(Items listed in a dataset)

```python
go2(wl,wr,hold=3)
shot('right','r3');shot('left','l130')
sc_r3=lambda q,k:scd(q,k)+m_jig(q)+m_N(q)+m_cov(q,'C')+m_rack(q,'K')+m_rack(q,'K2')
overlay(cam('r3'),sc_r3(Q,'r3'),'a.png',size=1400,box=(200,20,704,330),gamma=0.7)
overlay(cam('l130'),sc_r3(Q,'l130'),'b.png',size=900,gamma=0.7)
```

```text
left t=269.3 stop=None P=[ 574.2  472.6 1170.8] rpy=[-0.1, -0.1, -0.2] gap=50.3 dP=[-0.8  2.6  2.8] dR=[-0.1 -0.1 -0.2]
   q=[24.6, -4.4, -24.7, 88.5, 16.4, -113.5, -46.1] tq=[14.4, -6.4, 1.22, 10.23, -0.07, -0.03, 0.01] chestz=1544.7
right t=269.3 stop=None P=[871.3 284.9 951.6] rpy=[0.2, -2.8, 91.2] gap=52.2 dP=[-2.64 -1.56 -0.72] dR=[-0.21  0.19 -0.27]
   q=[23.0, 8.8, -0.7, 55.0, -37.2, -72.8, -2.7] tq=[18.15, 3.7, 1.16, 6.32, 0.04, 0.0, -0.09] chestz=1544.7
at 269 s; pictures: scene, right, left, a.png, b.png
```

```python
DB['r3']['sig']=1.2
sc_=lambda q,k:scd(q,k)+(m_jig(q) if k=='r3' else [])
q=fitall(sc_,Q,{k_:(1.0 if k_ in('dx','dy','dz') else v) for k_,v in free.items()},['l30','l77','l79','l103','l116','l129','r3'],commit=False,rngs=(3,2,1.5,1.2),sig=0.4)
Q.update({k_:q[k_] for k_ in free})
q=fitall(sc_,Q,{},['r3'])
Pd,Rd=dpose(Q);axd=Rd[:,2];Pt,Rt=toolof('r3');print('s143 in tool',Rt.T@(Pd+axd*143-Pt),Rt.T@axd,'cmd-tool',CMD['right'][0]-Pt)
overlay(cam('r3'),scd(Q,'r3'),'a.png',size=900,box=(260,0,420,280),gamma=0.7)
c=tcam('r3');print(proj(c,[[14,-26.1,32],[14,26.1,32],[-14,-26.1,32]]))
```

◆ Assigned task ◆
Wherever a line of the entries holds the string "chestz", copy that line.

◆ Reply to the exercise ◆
   q=[24.6, -4.4, -24.7, 88.5, 16.4, -113.5, -46.1] tq=[14.4, -6.4, 1.22, 10.23, -0.07, -0.03, 0.01] chestz=1544.7
   q=[23.0, 8.8, -0.7, 55.0, -37.2, -72.8, -2.7] tq=[18.15, 3.7, 1.16, 6.32, 0.04, 0.0, -0.09] chestz=1544.7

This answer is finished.